Many of us smiled excitedly watching exotic prototype robots perform what we still call “human tasks.” It can be as simple as preparing a cup of coffee or as complicated as really sophisticated machinery. As we move into the future, will our smiles persist? That is unknown, but the agitation from rapid, often greed-driven jumps in artificial intelligence makes sense like it never has before.
AI is sweeping the corporate world. By the end of March, tens of employees at the Tokyo-based Fukoku Mutual Life Insurance will be made redundant after they are replaced with an IBM AI system designed to “increase productivity and return on investment.” Wealthy executives of Carl’s Jr. and Wendy’s, two fast-food chains that run thousands of restaurants worldwide, were angered by the rising cost of the minimum wage and decided to take similar steps. Uber started a pilot program in September deploying self-driving cars in Pittsburgh, which could jeopardize the livelihoods of more than 1 million drivers already working as independent contractors worldwide.

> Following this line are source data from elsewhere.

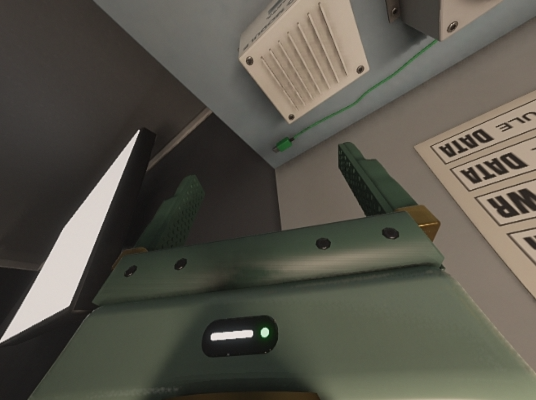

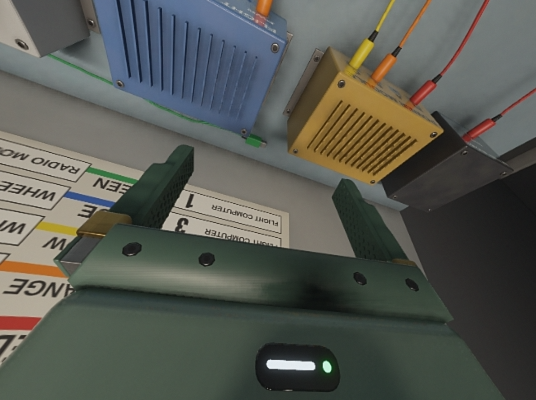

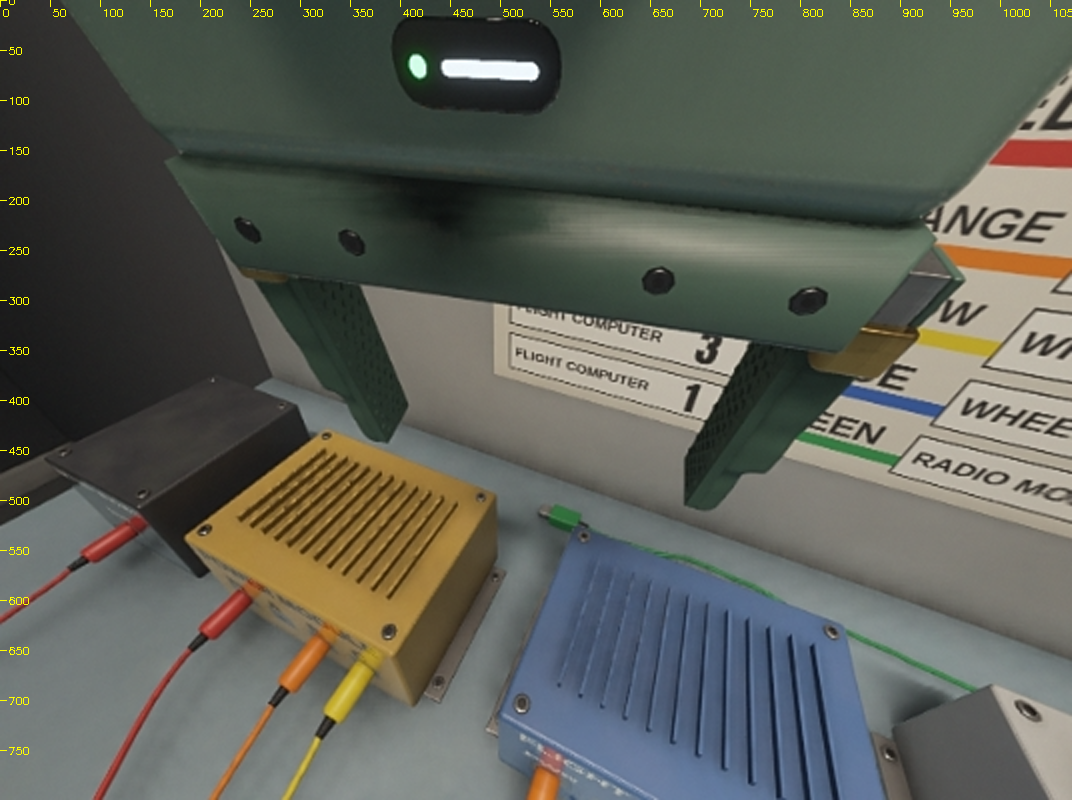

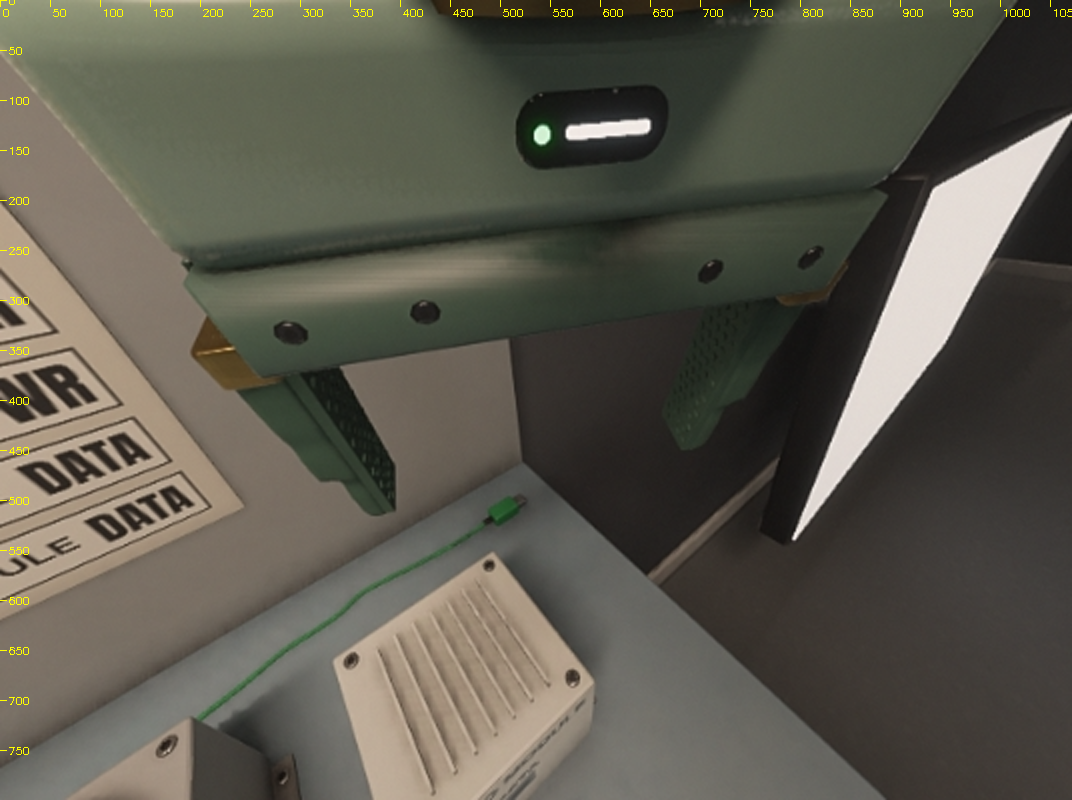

Deployments of AI in the workplace so far have had two striking commonalities: laying off a significant share of the human workforce and a declared motivation of increasing profit more and more. But The Economist’s deputy editor, Tom Standage, still can’t find any signs of mass unemployment resulting from such moves. He further adds that AI would help humans shift from routine to nonroutine tasks. What nonroutine tasks? Standage suggests two: bot-wrangling — maintaining the robots — and virtual fashion designers. Bot-wrangling? A nonroutine job indeed.
Novel technological advancements have always been accompanied by new challenges; no new news here. But here lie crucial questions: what makes progress “progress”? And what are the factors that would make certain scientific breakthroughs irritate some scientists?

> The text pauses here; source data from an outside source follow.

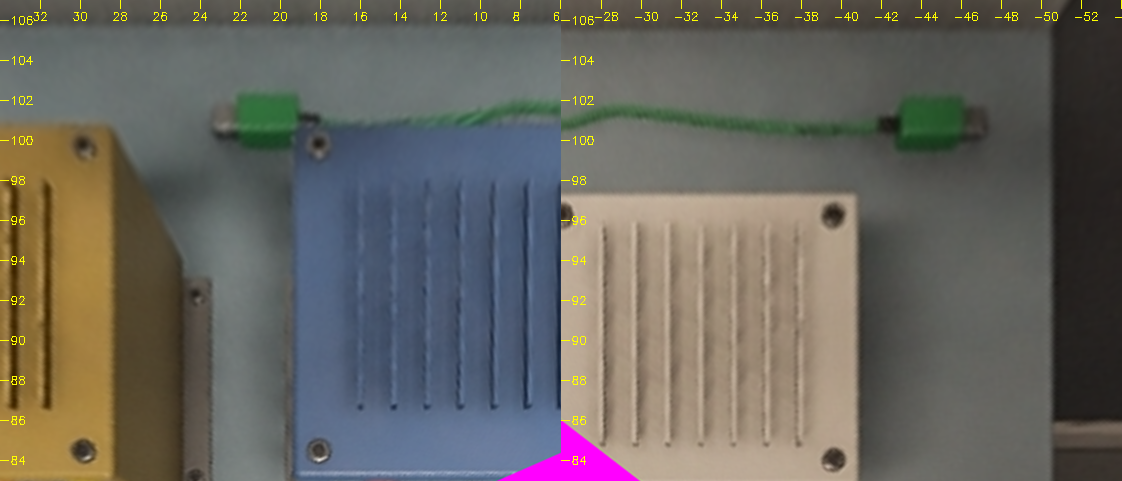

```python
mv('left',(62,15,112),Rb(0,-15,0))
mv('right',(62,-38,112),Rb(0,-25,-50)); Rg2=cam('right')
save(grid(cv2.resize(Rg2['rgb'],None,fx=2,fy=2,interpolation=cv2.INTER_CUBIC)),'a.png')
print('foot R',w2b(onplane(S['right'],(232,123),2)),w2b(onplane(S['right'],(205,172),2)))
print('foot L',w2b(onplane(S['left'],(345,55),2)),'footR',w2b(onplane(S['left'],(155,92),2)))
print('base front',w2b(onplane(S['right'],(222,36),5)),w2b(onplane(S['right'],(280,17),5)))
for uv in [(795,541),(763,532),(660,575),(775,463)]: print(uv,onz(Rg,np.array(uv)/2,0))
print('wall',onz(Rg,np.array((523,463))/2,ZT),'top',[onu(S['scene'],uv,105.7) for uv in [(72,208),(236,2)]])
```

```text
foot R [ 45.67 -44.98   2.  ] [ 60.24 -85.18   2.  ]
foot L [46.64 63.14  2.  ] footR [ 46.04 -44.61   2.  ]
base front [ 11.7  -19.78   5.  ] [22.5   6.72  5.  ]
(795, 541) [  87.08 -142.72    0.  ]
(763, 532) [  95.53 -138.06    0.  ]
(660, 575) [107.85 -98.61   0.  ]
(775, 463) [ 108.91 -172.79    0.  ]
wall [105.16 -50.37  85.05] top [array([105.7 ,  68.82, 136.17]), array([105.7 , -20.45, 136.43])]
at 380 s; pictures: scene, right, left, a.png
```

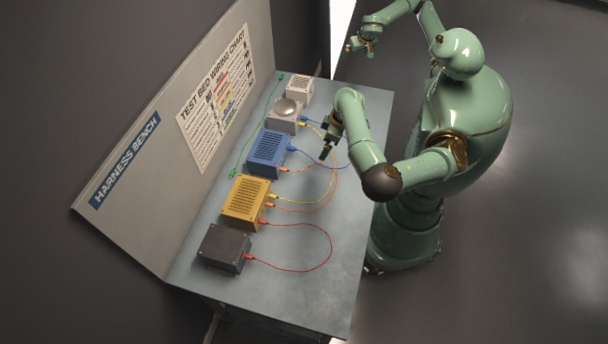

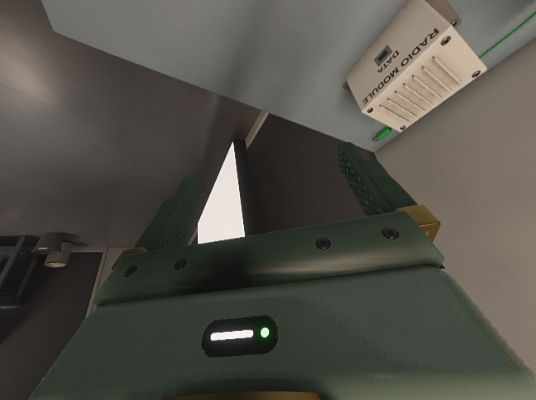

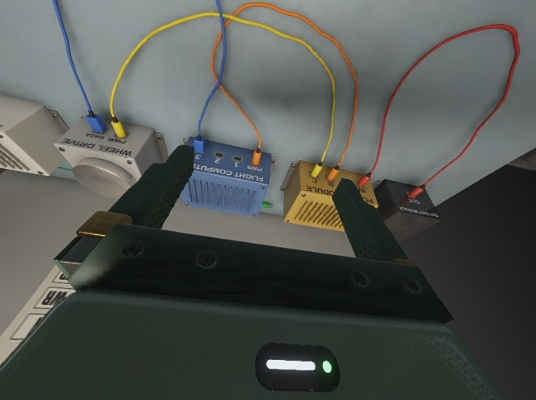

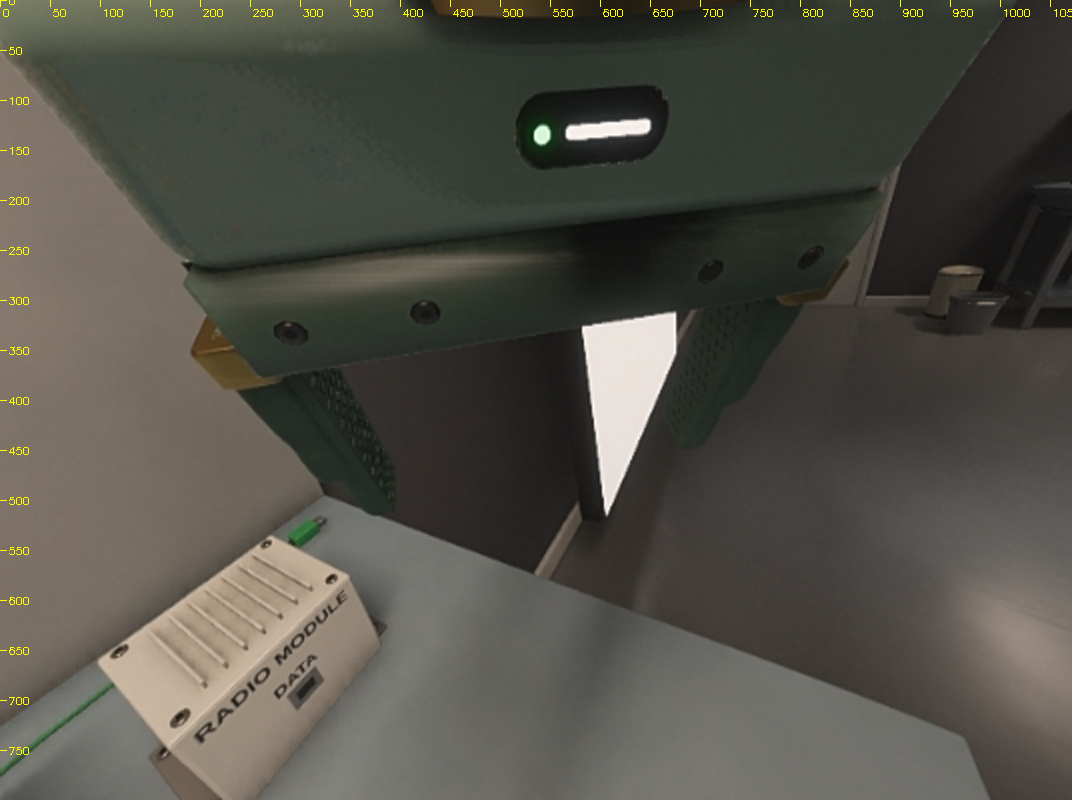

The predominant philosophy behind technological advancements during the last several decades has been either lacking or disoriented. Equally important, the economic framework hosting many of these advancements provided a fertile soil for that disorientation. As a computational science student who works in AI every day, I am not a neo-Luddite but a firm believer in the indispensability of scientific progression. Whether it is a mini robotic implant to prevent heart failure or Siri setting a morning alarm, technology is meant to bring convenience and universal benefit. But various leading forces behind technological developments have placed profit, and often profit only, first.

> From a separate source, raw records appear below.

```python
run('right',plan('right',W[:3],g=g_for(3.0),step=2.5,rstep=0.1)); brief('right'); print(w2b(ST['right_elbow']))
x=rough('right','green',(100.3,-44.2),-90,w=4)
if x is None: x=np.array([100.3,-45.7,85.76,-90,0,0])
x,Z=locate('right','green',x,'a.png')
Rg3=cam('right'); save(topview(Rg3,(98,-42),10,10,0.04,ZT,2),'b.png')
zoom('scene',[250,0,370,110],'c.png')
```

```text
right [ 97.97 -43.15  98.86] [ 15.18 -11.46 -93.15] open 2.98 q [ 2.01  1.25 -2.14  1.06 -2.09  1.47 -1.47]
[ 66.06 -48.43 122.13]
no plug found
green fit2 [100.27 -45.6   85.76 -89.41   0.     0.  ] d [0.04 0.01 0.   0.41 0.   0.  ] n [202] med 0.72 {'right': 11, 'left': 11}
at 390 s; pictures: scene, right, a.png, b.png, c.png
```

As scientists, we have lessons to learn from history before getting into our labs. Several Manhattan Project scientists wrestled with remorse after they succumbed to their contemporary surrounding frameworks and overlooked, or didn’t discern, the catastrophic consequences of pushing the nuclear project forward. Contemporary scientists should not step on the same rake and obliviously push AI in the wrong direction. At the end of the day, scientific breakthroughs that lack a keen underlying philosophy would lead to misplaced ends.
Economically, technology has catalyzed widening the gap between rich and poor. While information sharing has become easier, the predominant conception that was ingrained in us during (the very, very liberal arts) college years of how technology would narrow the gap between the haves and the have-nots is highly questionable. Oxfam reports earlier this month that eight of the wealthiest individuals in the world, five of whom head tech-related corporations, garnered wealth as much as half the human race. Gentrification in Silicon Valley ranks among the top in the United States. Amnesty suggests that a number of tech giants, including $605 billion Apple, profit massively from child labor in cobalt mines of Congo. And the list of offenses goes on. Expecting that advancements in a lucrative field such as AI, funneled through the same channels and driven by the same economic principles would move in a different direction is nothing less than ludicrous.
Moley Robotics unveiled its robot chef last year and Philippa Oldham of Newsweek predicts that driverless cars are inevitably going to become the future of transportation. Imagine that robots would be managing Commons and driving Yale’s night shuttles in 2025. Our campus won’t only be less diverse, but also bleaker. After all, Yale without its dining hall staff, shuttle drivers and maintenance workers is not Yale. These working men and women would deserve better compensations rather than being replaced by human-made robotic artifacts — if that ever would be an option. Ms. Oldham’s inevitable can be avoidable at Yale and elsewhere; let’s work to make it so.